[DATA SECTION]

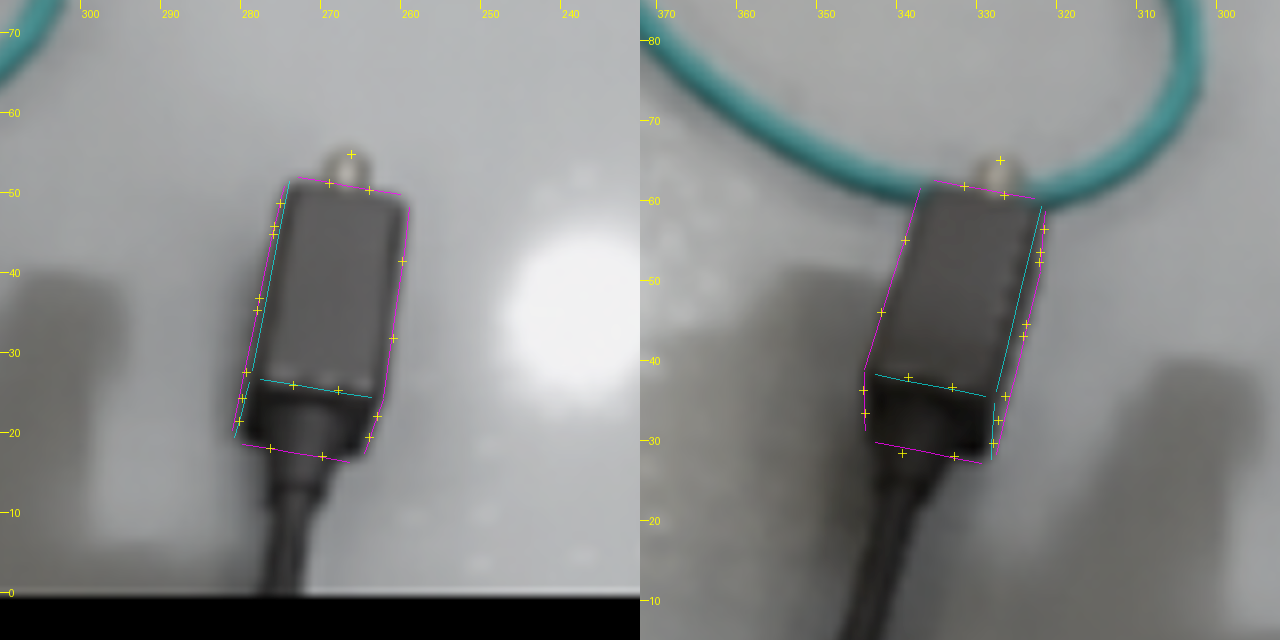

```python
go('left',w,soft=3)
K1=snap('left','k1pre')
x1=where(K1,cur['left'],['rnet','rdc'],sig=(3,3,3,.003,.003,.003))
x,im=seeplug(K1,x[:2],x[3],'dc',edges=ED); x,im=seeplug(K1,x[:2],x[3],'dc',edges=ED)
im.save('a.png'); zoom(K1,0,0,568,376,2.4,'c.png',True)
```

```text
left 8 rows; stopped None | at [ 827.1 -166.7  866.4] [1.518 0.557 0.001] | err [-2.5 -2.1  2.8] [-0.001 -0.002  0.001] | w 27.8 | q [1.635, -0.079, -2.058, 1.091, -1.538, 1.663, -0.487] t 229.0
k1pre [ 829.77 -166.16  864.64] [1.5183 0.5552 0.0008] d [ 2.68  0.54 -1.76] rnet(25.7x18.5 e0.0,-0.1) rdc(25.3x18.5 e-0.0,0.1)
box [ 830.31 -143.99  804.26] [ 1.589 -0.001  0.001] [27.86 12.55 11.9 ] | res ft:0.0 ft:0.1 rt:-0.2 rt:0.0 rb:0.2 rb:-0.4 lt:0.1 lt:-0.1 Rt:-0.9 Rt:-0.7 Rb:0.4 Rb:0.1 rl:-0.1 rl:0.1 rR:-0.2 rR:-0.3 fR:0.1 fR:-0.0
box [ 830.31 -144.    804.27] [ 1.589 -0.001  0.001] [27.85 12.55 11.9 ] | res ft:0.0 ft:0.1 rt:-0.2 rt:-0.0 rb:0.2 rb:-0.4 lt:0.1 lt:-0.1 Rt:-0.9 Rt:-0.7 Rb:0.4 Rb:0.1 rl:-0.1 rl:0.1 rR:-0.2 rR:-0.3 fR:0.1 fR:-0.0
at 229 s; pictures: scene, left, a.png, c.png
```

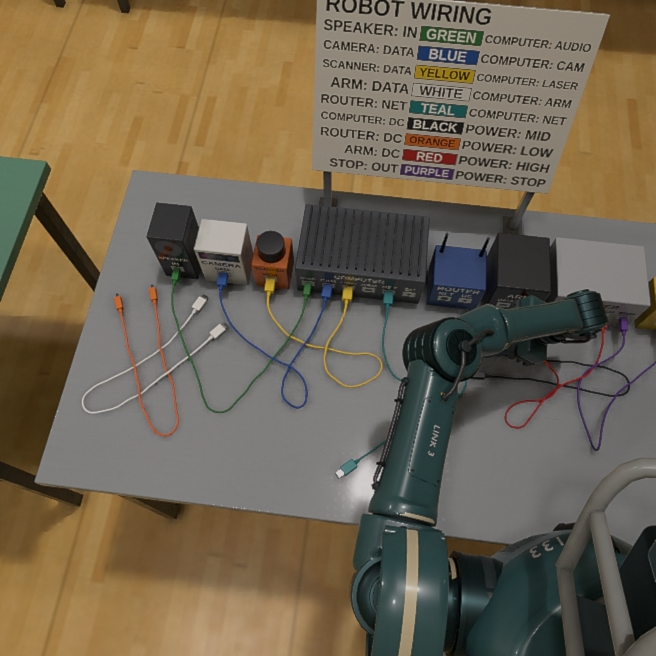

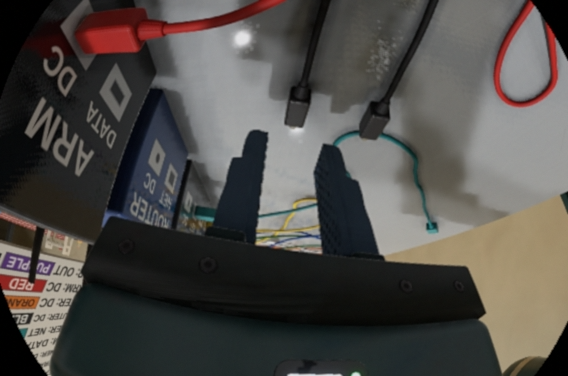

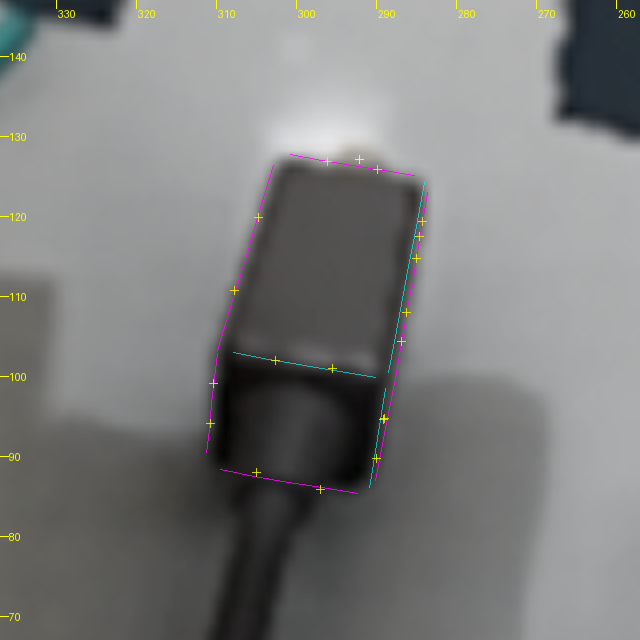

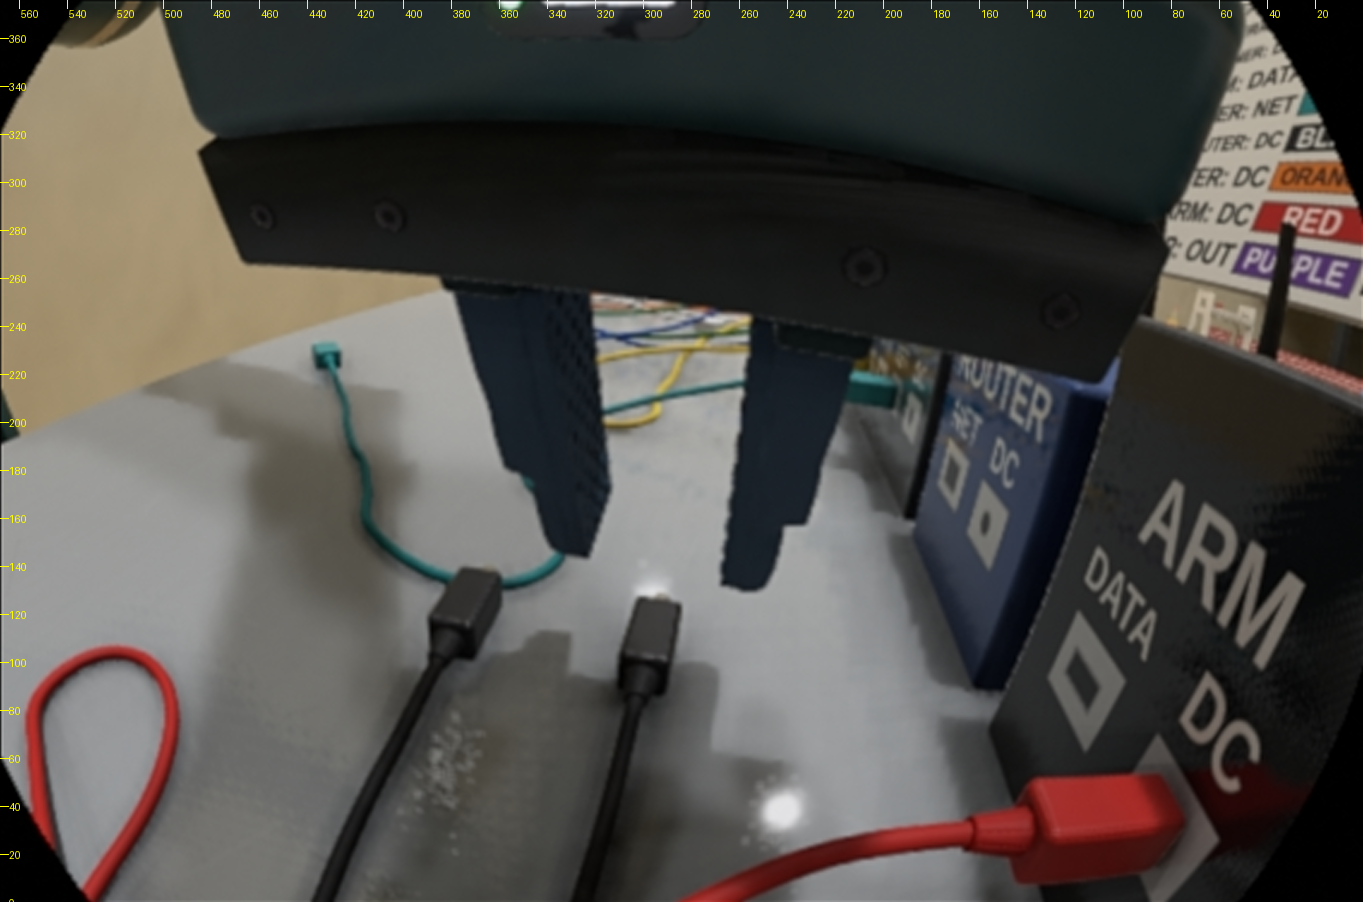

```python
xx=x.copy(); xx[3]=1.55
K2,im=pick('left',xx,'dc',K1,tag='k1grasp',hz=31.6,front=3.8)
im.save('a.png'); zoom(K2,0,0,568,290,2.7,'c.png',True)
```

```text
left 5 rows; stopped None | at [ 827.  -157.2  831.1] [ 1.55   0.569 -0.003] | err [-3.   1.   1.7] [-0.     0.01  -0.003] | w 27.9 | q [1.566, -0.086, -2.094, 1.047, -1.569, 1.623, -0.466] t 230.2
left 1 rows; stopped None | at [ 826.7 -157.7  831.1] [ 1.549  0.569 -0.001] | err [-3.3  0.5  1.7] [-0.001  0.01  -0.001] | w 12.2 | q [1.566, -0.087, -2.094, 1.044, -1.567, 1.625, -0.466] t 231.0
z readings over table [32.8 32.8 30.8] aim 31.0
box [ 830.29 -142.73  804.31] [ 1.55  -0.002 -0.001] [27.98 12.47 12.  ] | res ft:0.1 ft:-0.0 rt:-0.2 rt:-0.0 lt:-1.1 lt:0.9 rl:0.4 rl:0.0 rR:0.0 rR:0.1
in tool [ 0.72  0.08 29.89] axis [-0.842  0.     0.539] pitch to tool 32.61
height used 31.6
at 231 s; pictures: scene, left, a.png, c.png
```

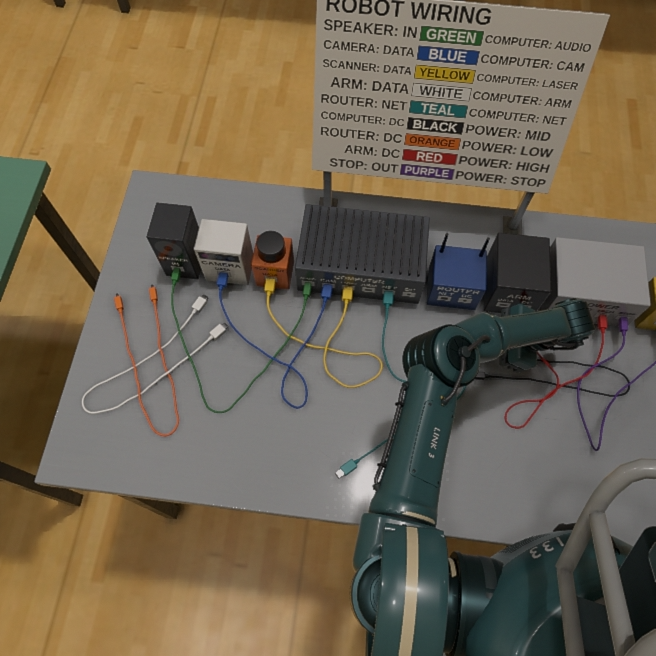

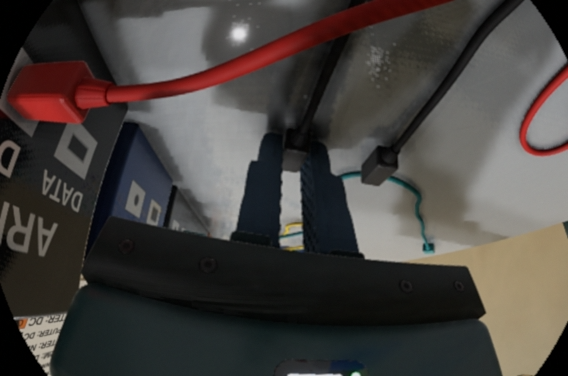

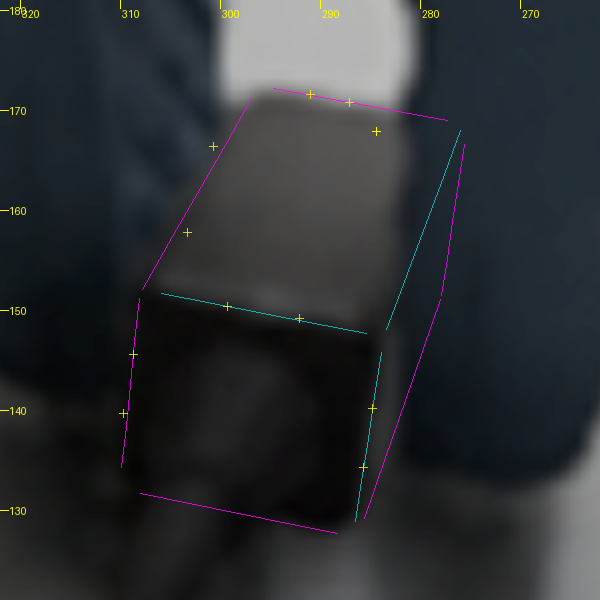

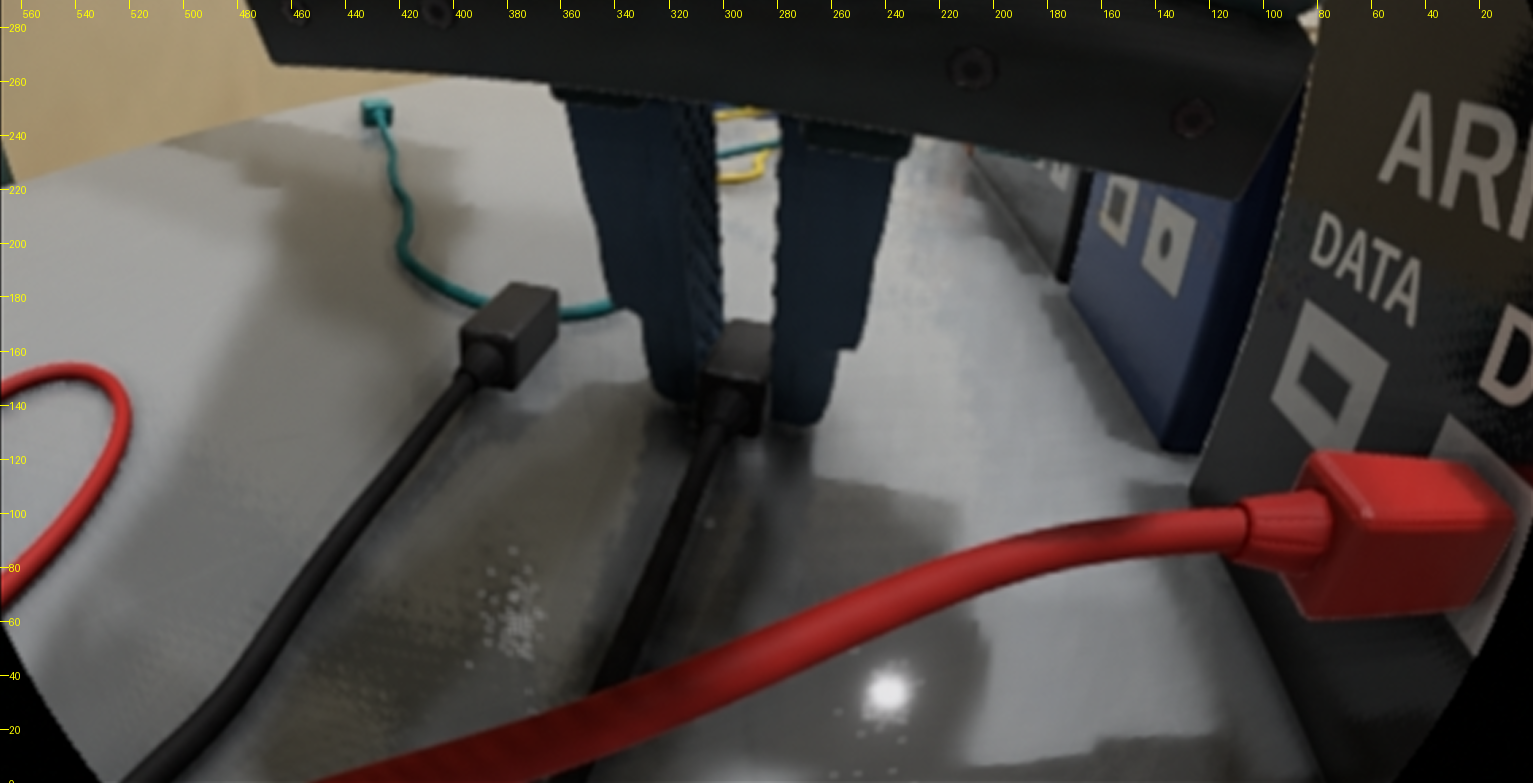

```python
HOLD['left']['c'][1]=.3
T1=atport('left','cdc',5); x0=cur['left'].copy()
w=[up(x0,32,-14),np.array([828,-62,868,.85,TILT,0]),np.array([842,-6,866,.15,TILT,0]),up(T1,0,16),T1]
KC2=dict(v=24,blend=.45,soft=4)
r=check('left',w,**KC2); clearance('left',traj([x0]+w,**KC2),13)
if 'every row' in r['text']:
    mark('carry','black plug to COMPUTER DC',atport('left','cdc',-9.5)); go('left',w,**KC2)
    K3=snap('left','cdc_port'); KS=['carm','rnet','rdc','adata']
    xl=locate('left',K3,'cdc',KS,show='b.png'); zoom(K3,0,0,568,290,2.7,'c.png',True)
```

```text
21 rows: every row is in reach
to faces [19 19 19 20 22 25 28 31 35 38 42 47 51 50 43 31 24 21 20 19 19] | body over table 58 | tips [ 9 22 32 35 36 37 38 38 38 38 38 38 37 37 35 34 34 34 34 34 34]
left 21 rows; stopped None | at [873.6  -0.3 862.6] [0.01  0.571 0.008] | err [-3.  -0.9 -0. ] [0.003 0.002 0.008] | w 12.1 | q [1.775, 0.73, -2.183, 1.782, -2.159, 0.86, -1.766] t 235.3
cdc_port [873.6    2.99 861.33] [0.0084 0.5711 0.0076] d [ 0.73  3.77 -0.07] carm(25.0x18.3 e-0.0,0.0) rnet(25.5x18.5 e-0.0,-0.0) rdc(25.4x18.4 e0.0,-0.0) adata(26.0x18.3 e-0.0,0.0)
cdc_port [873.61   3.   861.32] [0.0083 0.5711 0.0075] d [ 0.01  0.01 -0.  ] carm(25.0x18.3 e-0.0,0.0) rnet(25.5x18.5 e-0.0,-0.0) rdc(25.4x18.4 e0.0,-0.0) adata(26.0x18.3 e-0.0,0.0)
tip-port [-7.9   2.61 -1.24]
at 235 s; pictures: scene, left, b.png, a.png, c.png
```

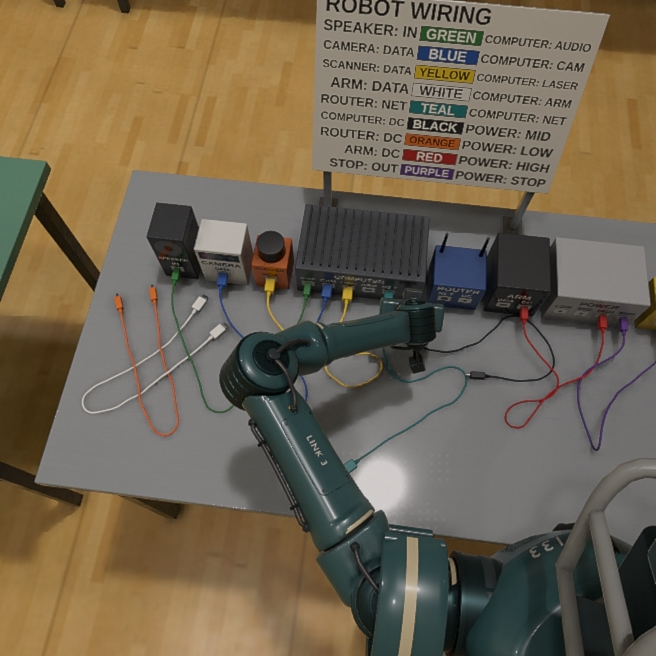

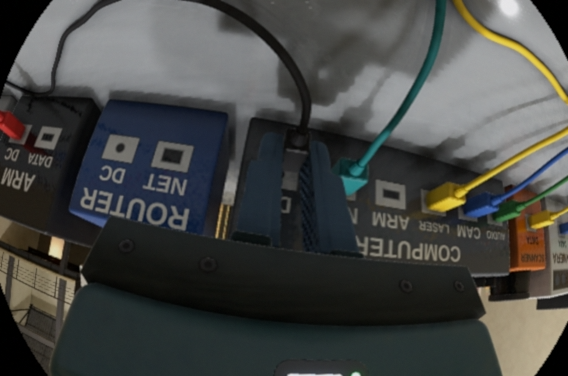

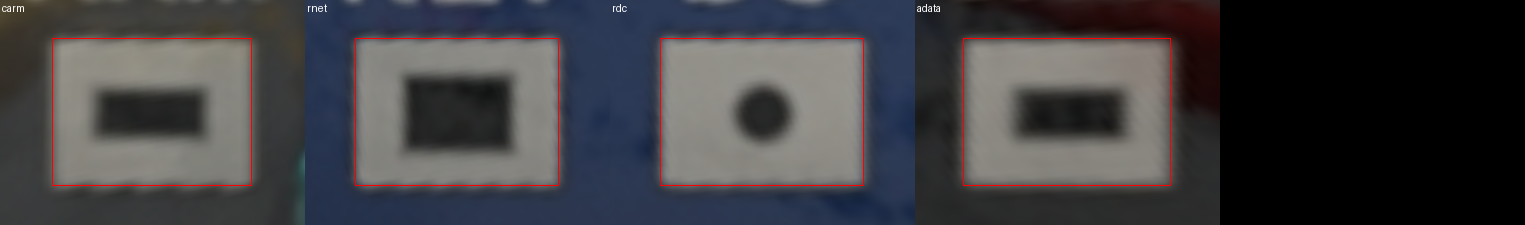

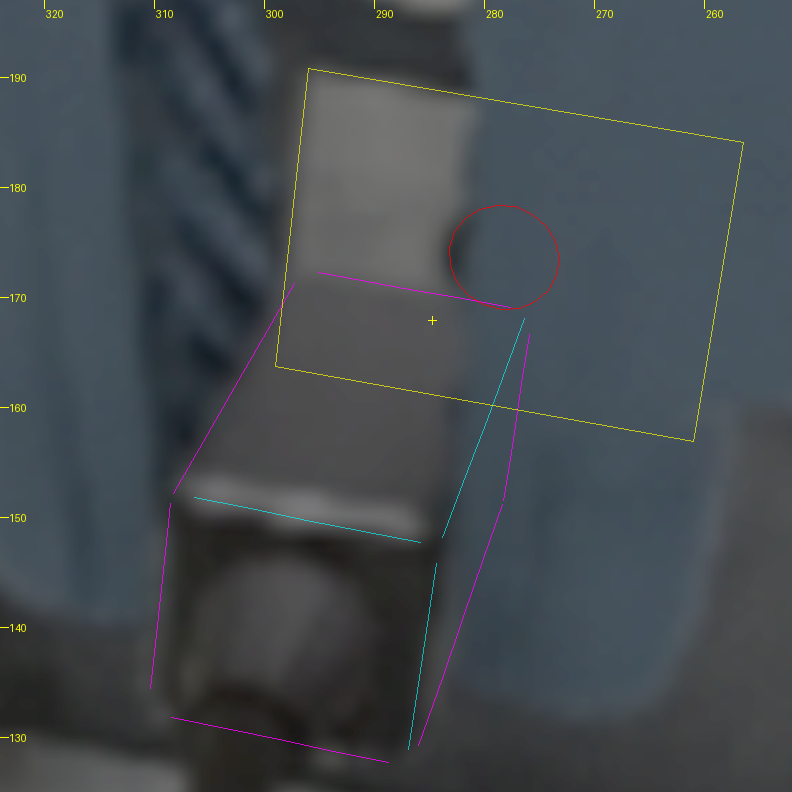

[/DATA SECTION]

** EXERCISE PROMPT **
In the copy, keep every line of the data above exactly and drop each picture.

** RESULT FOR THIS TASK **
```python
go('left',w,soft=3)
K1=snap('left','k1pre')
x1=where(K1,cur['left'],['rnet','rdc'],sig=(3,3,3,.003,.003,.003))
x,im=seeplug(K1,x[:2],x[3],'dc',edges=ED); x,im=seeplug(K1,x[:2],x[3],'dc',edges=ED)
im.save('a.png'); zoom(K1,0,0,568,376,2.4,'c.png',True)
```

```text
left 8 rows; stopped None | at [ 827.1 -166.7  866.4] [1.518 0.557 0.001] | err [-2.5 -2.1  2.8] [-0.001 -0.002  0.001] | w 27.8 | q [1.635, -0.079, -2.058, 1.091, -1.538, 1.663, -0.487] t 229.0
k1pre [ 829.77 -166.16  864.64] [1.5183 0.5552 0.0008] d [ 2.68  0.54 -1.76] rnet(25.7x18.5 e0.0,-0.1) rdc(25.3x18.5 e-0.0,0.1)
box [ 830.31 -143.99  804.26] [ 1.589 -0.001  0.001] [27.86 12.55 11.9 ] | res ft:0.0 ft:0.1 rt:-0.2 rt:0.0 rb:0.2 rb:-0.4 lt:0.1 lt:-0.1 Rt:-0.9 Rt:-0.7 Rb:0.4 Rb:0.1 rl:-0.1 rl:0.1 rR:-0.2 rR:-0.3 fR:0.1 fR:-0.0
box [ 830.31 -144.    804.27] [ 1.589 -0.001  0.001] [27.85 12.55 11.9 ] | res ft:0.0 ft:0.1 rt:-0.2 rt:-0.0 rb:0.2 rb:-0.4 lt:0.1 lt:-0.1 Rt:-0.9 Rt:-0.7 Rb:0.4 Rb:0.1 rl:-0.1 rl:0.1 rR:-0.2 rR:-0.3 fR:0.1 fR:-0.0
at 229 s; pictures: scene, left, a.png, c.png
```





```python
xx=x.copy(); xx[3]=1.55
K2,im=pick('left',xx,'dc',K1,tag='k1grasp',hz=31.6,front=3.8)
im.save('a.png'); zoom(K2,0,0,568,290,2.7,'c.png',True)
```

```text
left 5 rows; stopped None | at [ 827.  -157.2  831.1] [ 1.55   0.569 -0.003] | err [-3.   1.   1.7] [-0.     0.01  -0.003] | w 27.9 | q [1.566, -0.086, -2.094, 1.047, -1.569, 1.623, -0.466] t 230.2
left 1 rows; stopped None | at [ 826.7 -157.7  831.1] [ 1.549  0.569 -0.001] | err [-3.3  0.5  1.7] [-0.001  0.01  -0.001] | w 12.2 | q [1.566, -0.087, -2.094, 1.044, -1.567, 1.625, -0.466] t 231.0
z readings over table [32.8 32.8 30.8] aim 31.0
box [ 830.29 -142.73  804.31] [ 1.55  -0.002 -0.001] [27.98 12.47 12.  ] | res ft:0.1 ft:-0.0 rt:-0.2 rt:-0.0 lt:-1.1 lt:0.9 rl:0.4 rl:0.0 rR:0.0 rR:0.1
in tool [ 0.72  0.08 29.89] axis [-0.842  0.     0.539] pitch to tool 32.61
height used 31.6
at 231 s; pictures: scene, left, a.png, c.png
```





```python
HOLD['left']['c'][1]=.3
T1=atport('left','cdc',5); x0=cur['left'].copy()
w=[up(x0,32,-14),np.array([828,-62,868,.85,TILT,0]),np.array([842,-6,866,.15,TILT,0]),up(T1,0,16),T1]
KC2=dict(v=24,blend=.45,soft=4)
r=check('left',w,**KC2); clearance('left',traj([x0]+w,**KC2),13)
if 'every row' in r['text']:
    mark('carry','black plug to COMPUTER DC',atport('left','cdc',-9.5)); go('left',w,**KC2)
    K3=snap('left','cdc_port'); KS=['carm','rnet','rdc','adata']
    xl=locate('left',K3,'cdc',KS,show='b.png'); zoom(K3,0,0,568,290,2.7,'c.png',True)
```

```text
21 rows: every row is in reach
to faces [19 19 19 20 22 25 28 31 35 38 42 47 51 50 43 31 24 21 20 19 19] | body over table 58 | tips [ 9 22 32 35 36 37 38 38 38 38 38 38 37 37 35 34 34 34 34 34 34]
left 21 rows; stopped None | at [873.6  -0.3 862.6] [0.01  0.571 0.008] | err [-3.  -0.9 -0. ] [0.003 0.002 0.008] | w 12.1 | q [1.775, 0.73, -2.183, 1.782, -2.159, 0.86, -1.766] t 235.3
cdc_port [873.6    2.99 861.33] [0.0084 0.5711 0.0076] d [ 0.73  3.77 -0.07] carm(25.0x18.3 e-0.0,0.0) rnet(25.5x18.5 e-0.0,-0.0) rdc(25.4x18.4 e0.0,-0.0) adata(26.0x18.3 e-0.0,0.0)
cdc_port [873.61   3.   861.32] [0.0083 0.5711 0.0075] d [ 0.01  0.01 -0.  ] carm(25.0x18.3 e-0.0,0.0) rnet(25.5x18.5 e-0.0,-0.0) rdc(25.4x18.4 e0.0,-0.0) adata(26.0x18.3 e-0.0,0.0)
tip-port [-7.9   2.61 -1.24]
at 235 s; pictures: scene, left, b.png, a.png, c.png
```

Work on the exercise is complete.